According to the UN health agency, the vaccine, MenAfriVac, was developed in response to a plea for help from ministers of health in sub-Saharan Africa after an outbreak of meningitis A in 1996 infected over 250,000 people and killed over 25,000 in just a few months.

The vaccine costs less than $0.50 a dose and wherever it has been rolled out, meningitis A has disappeared, WHO said.

The findings are reported in a special collection of 29 articles in the journal Clinical Infectious Diseases – with guest editors from the former Meningitis Vaccine Project, a partnership between WHO and the international health non-profit organization, PATH.
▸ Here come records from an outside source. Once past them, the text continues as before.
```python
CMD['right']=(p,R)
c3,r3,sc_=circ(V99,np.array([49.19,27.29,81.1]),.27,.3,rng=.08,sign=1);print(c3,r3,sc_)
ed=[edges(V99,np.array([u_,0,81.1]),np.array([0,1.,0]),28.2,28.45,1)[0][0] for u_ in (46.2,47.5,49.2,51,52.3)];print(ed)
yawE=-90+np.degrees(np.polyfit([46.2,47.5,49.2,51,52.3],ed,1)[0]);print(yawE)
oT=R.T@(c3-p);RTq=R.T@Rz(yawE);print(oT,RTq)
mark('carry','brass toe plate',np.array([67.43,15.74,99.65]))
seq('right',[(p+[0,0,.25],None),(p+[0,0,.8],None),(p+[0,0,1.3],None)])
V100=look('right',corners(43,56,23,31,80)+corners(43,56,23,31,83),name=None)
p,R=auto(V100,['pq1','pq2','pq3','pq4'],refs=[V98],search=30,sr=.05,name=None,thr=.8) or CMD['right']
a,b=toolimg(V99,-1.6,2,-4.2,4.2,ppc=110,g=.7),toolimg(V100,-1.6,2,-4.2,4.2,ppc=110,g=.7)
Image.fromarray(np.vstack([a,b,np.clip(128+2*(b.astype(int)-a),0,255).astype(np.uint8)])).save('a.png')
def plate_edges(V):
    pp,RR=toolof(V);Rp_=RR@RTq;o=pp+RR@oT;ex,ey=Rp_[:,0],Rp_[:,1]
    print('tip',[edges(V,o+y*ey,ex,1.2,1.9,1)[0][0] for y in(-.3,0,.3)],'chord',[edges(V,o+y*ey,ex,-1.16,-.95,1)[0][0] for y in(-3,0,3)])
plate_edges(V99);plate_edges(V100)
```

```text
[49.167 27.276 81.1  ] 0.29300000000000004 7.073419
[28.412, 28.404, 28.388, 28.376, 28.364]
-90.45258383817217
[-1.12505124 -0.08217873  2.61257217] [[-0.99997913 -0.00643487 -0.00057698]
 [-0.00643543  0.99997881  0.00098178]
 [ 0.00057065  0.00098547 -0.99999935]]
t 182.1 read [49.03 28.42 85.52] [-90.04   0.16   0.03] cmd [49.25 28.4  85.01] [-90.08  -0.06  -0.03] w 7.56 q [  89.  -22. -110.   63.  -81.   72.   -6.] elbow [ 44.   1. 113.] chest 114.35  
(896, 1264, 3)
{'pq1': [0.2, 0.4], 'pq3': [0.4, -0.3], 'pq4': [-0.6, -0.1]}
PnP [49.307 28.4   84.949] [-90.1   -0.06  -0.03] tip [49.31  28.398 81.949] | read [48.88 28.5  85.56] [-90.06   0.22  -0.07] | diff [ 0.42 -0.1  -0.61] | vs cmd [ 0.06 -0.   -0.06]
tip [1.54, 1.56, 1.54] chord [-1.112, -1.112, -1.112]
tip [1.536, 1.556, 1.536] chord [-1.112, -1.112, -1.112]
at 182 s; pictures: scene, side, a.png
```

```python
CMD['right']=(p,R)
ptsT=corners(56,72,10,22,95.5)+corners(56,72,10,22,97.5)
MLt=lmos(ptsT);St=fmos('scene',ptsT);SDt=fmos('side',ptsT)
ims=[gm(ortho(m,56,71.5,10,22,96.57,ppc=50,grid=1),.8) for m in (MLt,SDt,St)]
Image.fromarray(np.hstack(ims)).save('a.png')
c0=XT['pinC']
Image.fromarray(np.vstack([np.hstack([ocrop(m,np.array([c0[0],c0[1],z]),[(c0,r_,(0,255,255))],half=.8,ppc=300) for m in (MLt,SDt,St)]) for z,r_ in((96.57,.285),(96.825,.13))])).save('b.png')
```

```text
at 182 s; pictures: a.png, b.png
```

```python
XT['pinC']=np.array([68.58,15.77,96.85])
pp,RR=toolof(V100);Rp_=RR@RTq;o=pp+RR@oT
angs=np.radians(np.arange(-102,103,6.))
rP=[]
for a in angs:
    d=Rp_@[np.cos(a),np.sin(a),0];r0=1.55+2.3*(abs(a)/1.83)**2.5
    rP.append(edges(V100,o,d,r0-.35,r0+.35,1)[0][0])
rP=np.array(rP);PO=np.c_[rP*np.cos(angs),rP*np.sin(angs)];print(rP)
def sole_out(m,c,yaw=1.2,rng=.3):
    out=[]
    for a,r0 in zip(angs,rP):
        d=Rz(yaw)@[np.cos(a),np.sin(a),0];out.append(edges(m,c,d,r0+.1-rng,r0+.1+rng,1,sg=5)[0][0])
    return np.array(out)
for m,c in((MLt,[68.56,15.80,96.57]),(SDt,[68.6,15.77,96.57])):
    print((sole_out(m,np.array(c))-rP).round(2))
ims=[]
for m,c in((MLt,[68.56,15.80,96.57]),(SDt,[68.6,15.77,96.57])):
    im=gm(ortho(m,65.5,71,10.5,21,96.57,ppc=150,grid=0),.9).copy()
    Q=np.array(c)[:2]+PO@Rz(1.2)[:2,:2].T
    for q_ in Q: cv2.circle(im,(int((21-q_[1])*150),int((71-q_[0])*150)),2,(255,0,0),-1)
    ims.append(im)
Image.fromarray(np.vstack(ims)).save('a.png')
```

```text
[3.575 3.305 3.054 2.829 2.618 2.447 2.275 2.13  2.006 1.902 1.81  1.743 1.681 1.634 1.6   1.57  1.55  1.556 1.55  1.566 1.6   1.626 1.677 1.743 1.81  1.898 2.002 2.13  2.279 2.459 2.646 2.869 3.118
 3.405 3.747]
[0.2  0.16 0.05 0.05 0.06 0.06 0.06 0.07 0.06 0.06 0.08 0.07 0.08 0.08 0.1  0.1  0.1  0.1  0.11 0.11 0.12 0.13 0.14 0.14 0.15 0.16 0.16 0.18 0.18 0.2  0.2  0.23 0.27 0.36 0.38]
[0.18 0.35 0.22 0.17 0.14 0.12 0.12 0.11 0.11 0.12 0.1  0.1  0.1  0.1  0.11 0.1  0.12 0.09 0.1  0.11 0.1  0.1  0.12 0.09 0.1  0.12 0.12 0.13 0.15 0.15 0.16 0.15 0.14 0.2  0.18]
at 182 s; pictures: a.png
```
As of today, WHO said, the vaccination campaigns reached more than 237 million people aged 1 through 29 years in 16 countries (Benin, Burkina Faso, Cameroon, Chad, Côte d’Ivoire, Ethiopia, Gambia, Ghana, Guinea, Mali, Mauritania, Niger, Nigeria, Senegal, Sudan, and Togo). Of the 26 countries in the African meningitis belt, 10 still need to fully roll out vaccination.

It also said an added benefit is that the vaccine also boosts protective immune responses to tetanus, a painful bacterial disease that can cause involuntary muscle tightening and spasms sometimes strong enough to fracture bones.